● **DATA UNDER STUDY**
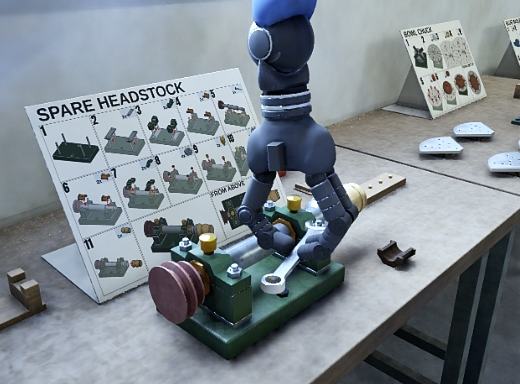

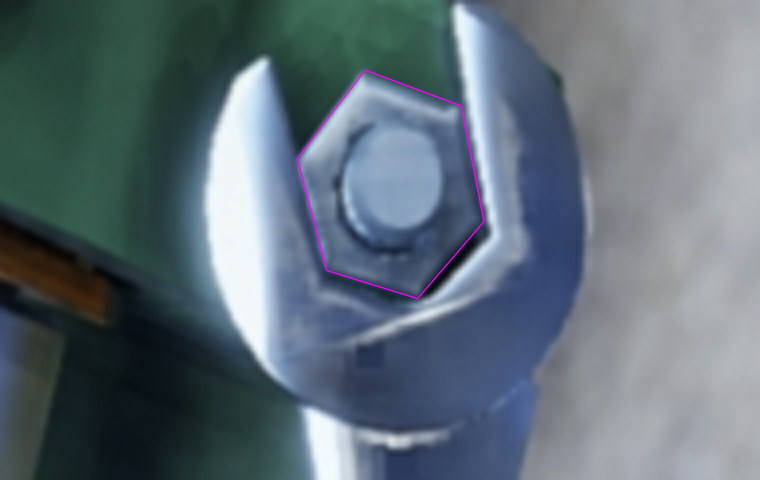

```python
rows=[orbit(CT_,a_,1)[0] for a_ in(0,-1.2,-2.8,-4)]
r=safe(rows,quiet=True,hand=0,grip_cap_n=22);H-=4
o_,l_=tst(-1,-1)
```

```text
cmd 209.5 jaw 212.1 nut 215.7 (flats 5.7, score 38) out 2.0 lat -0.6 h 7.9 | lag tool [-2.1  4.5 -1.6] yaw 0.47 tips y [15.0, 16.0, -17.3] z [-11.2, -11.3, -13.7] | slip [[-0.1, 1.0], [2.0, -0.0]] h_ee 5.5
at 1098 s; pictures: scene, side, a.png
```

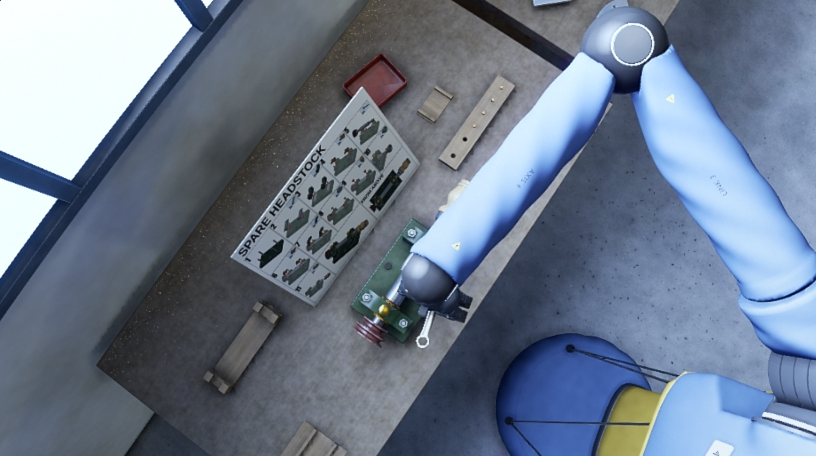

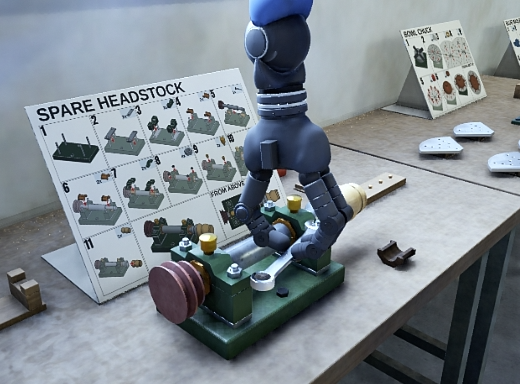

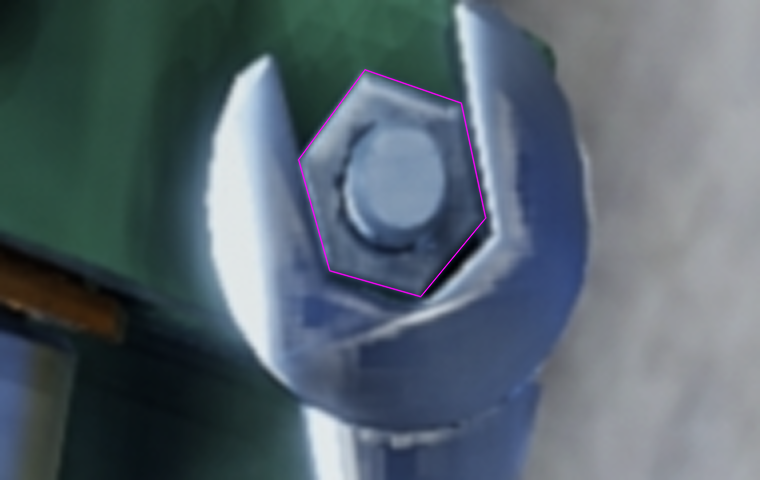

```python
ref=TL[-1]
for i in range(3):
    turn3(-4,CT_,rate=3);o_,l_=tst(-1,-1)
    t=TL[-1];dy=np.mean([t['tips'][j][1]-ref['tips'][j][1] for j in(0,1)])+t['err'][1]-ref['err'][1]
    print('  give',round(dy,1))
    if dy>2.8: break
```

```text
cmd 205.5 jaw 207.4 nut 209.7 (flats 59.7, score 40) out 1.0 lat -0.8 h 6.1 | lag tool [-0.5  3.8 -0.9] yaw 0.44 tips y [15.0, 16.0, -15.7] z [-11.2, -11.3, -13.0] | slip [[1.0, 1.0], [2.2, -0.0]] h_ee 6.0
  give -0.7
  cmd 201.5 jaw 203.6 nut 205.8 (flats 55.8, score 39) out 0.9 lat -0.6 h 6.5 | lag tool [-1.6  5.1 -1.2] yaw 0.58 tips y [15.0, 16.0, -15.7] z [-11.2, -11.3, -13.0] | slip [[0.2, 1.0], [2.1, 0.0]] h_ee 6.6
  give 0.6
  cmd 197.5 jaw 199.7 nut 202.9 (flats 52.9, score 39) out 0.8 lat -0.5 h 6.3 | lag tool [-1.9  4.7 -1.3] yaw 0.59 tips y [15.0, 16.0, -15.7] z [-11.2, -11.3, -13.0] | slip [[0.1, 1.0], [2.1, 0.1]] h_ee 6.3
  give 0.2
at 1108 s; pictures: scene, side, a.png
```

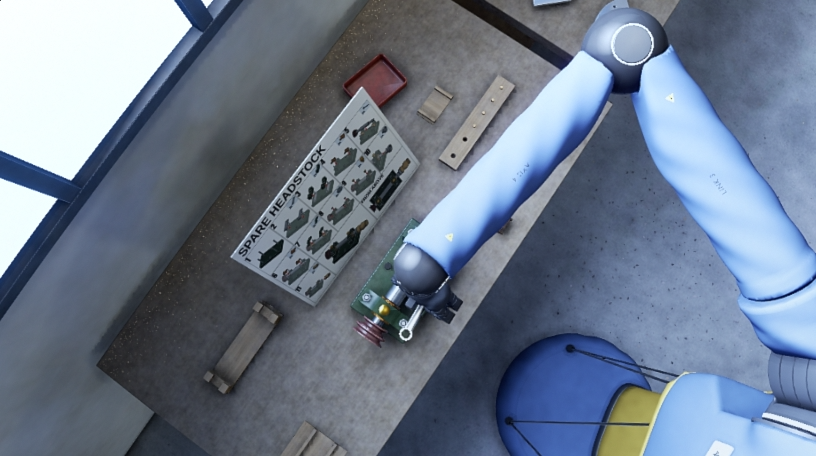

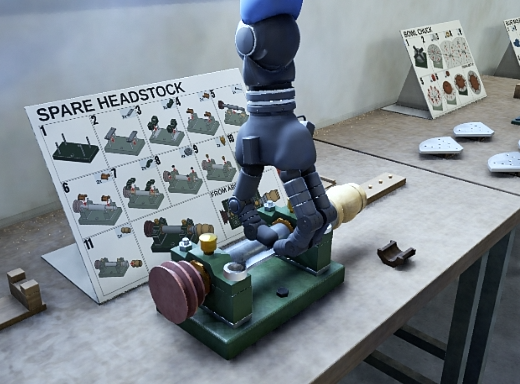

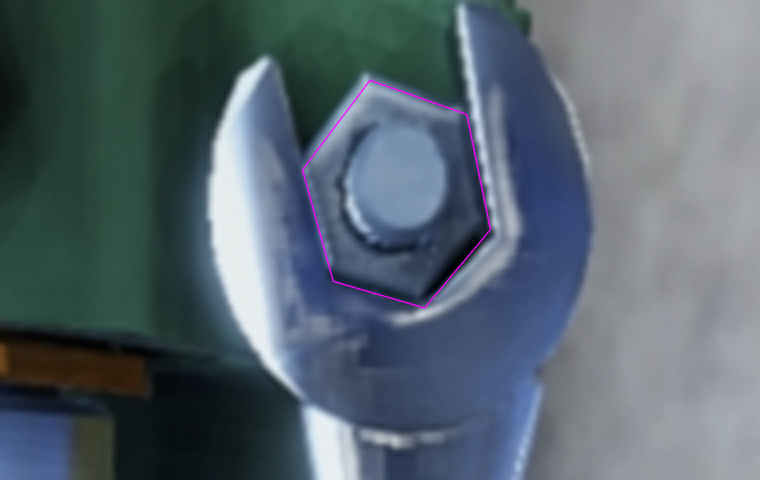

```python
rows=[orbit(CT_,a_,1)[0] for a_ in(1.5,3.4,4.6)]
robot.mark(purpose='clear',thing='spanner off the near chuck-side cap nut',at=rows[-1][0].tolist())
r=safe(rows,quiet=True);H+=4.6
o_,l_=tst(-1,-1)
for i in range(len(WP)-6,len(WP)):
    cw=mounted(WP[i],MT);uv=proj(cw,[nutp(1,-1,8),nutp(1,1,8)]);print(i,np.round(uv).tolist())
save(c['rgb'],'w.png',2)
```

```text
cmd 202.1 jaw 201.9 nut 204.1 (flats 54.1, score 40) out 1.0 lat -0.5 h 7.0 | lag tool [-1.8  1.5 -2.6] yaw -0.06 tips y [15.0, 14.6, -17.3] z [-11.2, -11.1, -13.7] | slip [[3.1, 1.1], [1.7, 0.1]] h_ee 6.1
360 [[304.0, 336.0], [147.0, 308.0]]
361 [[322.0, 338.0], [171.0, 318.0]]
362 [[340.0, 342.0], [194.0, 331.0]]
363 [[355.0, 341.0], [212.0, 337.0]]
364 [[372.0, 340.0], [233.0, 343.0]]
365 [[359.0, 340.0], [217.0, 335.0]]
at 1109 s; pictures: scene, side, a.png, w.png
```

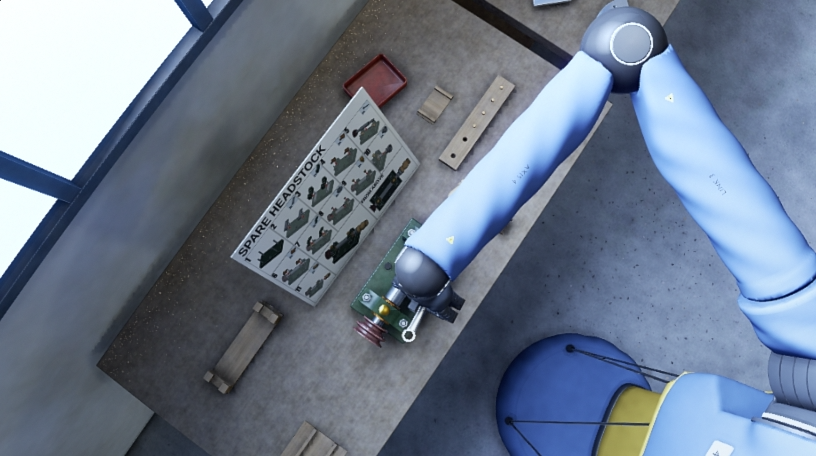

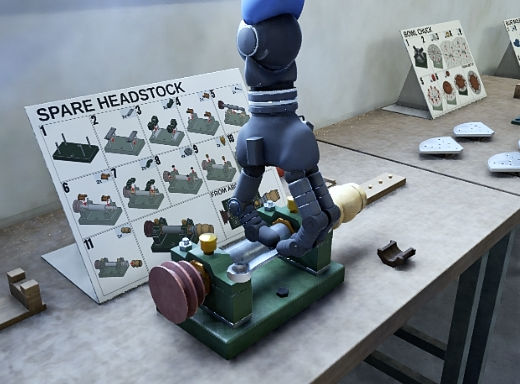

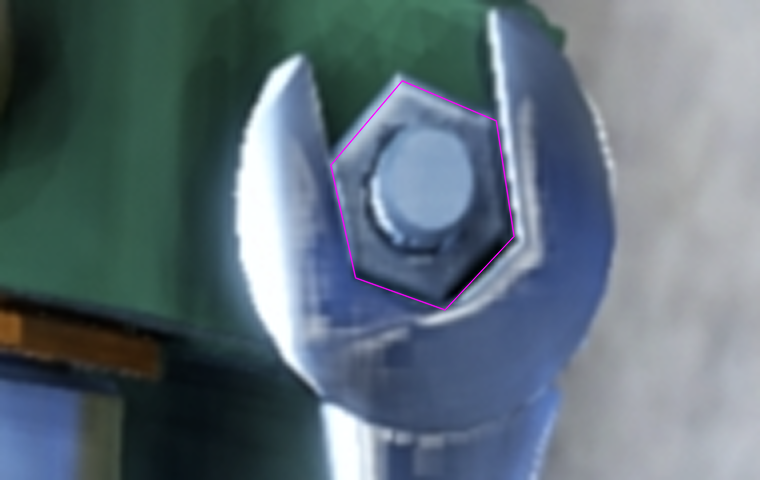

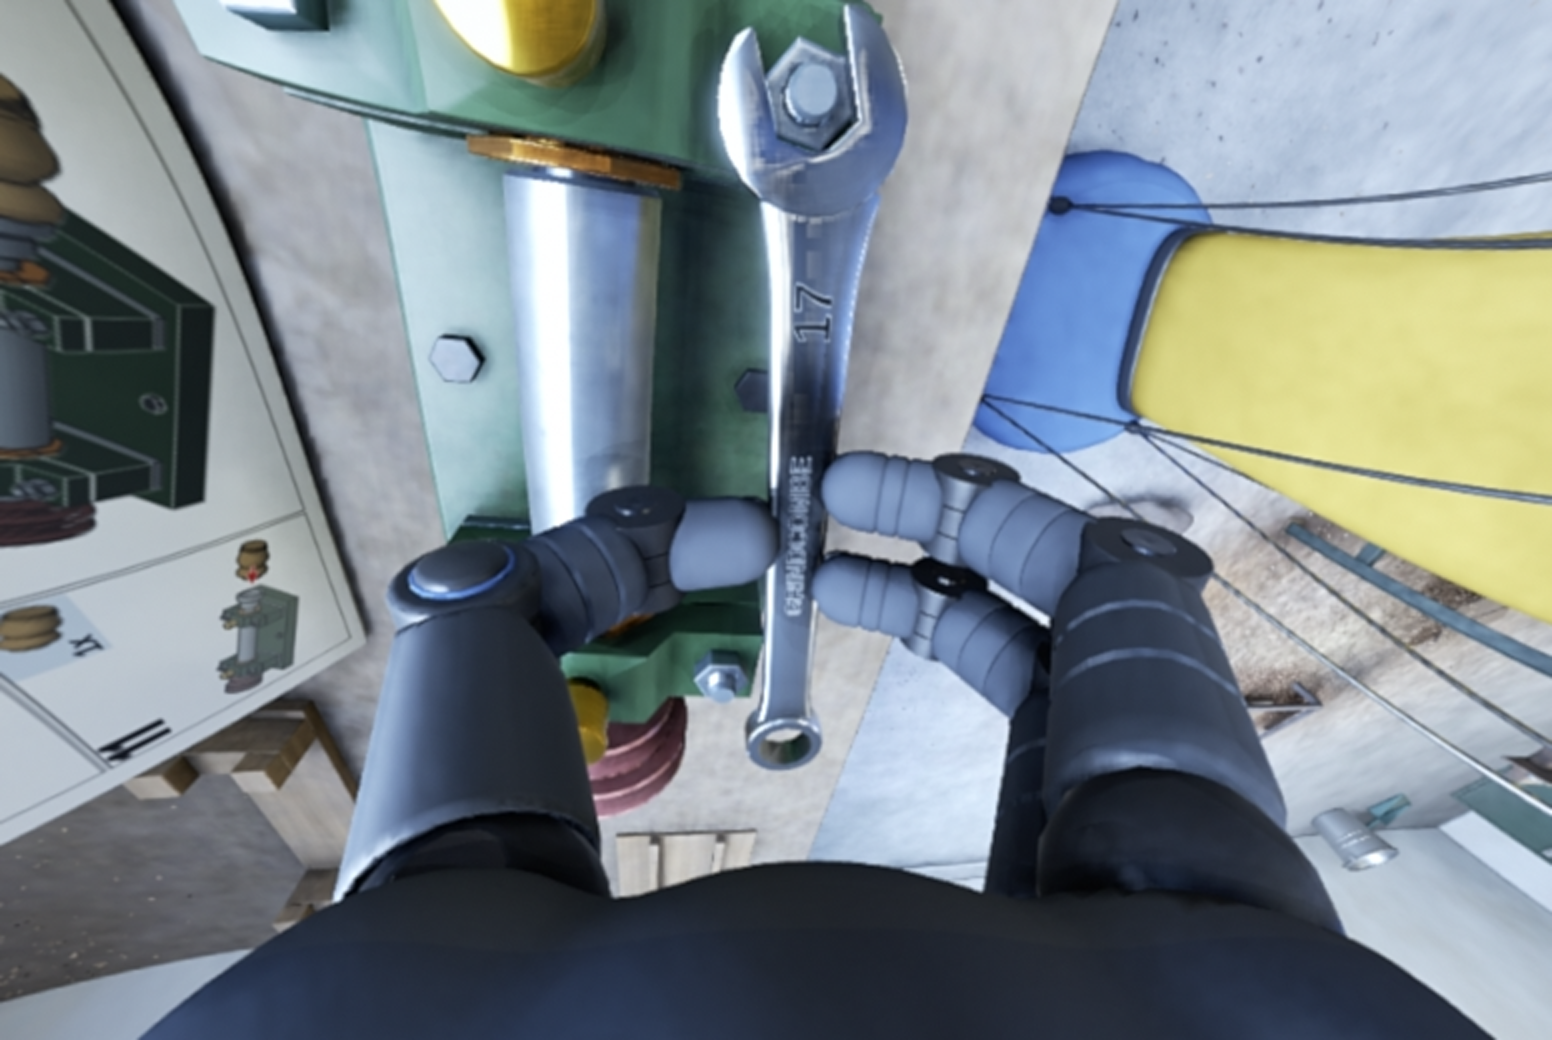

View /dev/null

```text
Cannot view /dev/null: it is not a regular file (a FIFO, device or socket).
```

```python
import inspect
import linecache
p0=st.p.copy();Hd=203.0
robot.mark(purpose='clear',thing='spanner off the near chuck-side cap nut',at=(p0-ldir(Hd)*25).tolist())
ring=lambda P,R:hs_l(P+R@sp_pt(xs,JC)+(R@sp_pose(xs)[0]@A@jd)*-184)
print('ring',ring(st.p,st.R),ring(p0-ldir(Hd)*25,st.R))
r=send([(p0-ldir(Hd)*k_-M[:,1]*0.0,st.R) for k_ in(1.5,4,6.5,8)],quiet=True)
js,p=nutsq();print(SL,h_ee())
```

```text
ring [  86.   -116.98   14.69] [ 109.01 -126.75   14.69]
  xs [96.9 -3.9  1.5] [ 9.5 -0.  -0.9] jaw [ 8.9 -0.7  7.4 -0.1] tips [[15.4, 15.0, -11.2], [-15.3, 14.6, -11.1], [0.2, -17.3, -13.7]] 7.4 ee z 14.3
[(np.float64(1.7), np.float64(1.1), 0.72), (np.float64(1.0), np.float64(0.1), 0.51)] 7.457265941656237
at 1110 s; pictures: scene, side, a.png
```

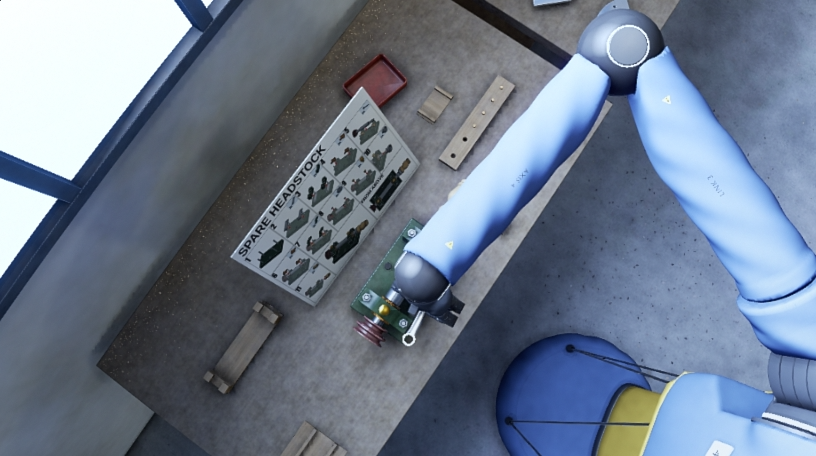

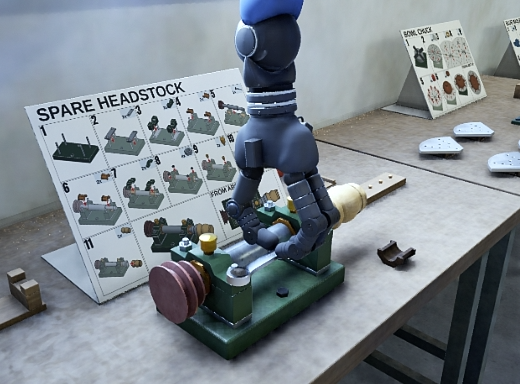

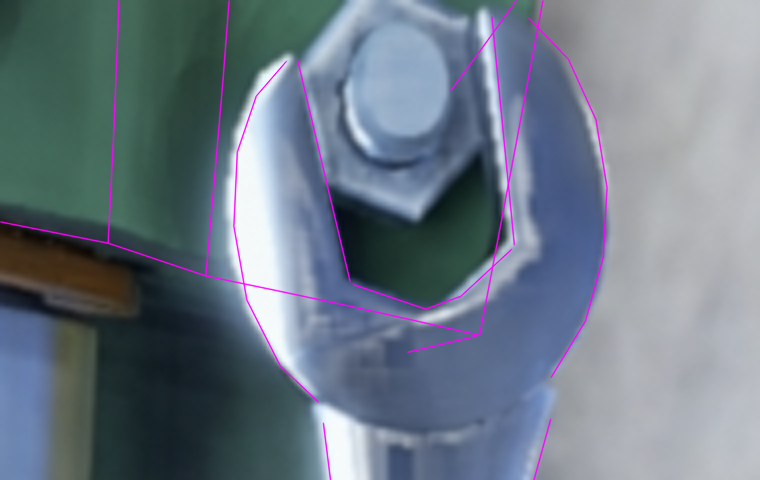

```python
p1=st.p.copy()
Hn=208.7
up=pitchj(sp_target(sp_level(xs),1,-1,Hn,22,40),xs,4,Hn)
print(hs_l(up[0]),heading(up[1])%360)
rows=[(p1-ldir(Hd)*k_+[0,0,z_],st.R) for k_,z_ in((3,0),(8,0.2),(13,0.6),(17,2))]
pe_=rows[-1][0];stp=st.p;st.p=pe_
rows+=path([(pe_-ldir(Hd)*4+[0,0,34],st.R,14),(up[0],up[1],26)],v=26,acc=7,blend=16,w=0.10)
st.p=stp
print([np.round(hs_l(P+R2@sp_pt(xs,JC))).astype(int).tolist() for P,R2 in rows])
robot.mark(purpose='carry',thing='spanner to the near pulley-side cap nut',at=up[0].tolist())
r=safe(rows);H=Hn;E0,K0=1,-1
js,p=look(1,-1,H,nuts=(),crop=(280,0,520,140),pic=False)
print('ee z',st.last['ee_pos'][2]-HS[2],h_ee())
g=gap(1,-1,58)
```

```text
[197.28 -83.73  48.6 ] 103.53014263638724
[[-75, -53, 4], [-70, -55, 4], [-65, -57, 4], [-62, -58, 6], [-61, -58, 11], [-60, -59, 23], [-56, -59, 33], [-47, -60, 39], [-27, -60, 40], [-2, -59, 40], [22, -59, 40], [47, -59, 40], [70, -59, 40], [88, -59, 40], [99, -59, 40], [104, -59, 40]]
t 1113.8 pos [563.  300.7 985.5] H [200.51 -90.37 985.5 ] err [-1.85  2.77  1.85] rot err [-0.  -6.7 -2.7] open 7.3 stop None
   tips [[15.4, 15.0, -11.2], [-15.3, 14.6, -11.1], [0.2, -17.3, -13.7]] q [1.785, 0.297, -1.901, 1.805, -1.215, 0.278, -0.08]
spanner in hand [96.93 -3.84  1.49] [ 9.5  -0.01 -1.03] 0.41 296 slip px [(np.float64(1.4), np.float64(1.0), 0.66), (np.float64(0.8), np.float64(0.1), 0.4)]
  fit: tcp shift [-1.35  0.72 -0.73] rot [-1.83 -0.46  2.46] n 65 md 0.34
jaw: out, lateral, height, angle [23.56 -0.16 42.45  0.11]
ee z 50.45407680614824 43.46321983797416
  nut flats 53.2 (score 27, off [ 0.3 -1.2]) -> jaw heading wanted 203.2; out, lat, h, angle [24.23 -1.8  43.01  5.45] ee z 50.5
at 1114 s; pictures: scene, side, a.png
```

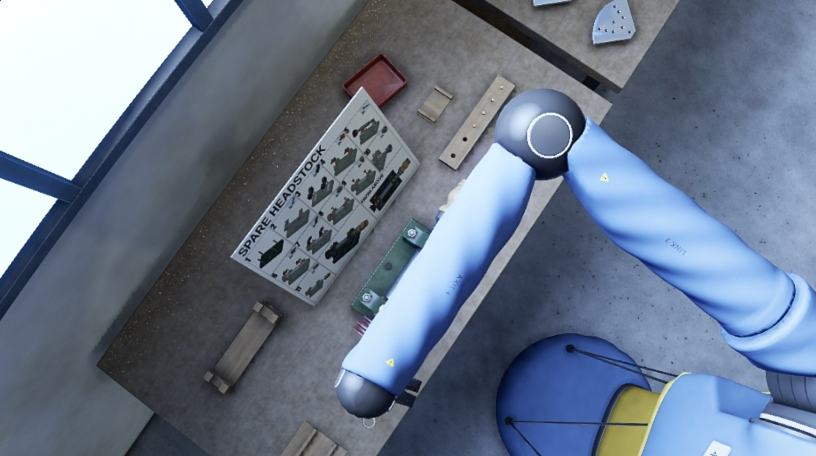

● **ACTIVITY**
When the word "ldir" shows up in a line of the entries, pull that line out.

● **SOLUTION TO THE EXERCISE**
robot.mark(purpose='clear',thing='spanner off the near chuck-side cap nut',at=(p0-ldir(Hd)*25).tolist())
print('ring',ring(st.p,st.R),ring(p0-ldir(Hd)*25,st.R))
r=send([(p0-ldir(Hd)*k_-M[:,1]*0.0,st.R) for k_ in(1.5,4,6.5,8)],quiet=True)
rows=[(p1-ldir(Hd)*k_+[0,0,z_],st.R) for k_,z_ in((3,0),(8,0.2),(13,0.6),(17,2))]
rows+=path([(pe_-ldir(Hd)*4+[0,0,34],st.R,14),(up[0],up[1],26)],v=26,acc=7,blend=16,w=0.10)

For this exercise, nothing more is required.